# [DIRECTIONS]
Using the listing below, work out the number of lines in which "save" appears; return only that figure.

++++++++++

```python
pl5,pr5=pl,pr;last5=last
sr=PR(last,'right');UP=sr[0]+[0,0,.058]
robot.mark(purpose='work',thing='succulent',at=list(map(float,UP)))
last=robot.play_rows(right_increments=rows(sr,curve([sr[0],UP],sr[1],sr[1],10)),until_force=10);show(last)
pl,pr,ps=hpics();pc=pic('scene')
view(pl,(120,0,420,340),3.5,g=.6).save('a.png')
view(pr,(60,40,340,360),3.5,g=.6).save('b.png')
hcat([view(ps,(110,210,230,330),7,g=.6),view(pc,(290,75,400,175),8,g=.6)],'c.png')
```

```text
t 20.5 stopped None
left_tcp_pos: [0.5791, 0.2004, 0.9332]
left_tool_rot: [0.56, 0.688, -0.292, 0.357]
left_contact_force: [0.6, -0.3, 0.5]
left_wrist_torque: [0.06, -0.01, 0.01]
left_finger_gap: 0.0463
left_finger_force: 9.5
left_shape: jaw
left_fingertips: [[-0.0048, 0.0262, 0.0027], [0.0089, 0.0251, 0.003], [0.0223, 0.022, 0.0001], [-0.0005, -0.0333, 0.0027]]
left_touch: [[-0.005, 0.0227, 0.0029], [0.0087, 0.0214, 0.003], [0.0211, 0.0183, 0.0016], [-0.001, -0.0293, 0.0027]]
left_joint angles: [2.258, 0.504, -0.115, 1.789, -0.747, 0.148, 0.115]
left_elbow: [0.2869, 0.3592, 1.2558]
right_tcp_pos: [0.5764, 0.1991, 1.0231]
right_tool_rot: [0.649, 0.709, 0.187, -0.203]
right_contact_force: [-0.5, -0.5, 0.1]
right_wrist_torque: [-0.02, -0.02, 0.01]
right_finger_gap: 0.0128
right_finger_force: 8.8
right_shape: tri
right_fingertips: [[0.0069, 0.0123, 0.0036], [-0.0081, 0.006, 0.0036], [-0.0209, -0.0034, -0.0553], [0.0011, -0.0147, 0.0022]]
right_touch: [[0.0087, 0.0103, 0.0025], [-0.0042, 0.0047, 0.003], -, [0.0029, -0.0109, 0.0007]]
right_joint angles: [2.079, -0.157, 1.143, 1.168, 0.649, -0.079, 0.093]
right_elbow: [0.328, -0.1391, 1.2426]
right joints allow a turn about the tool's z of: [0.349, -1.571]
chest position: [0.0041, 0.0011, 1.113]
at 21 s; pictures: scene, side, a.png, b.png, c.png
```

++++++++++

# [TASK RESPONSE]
2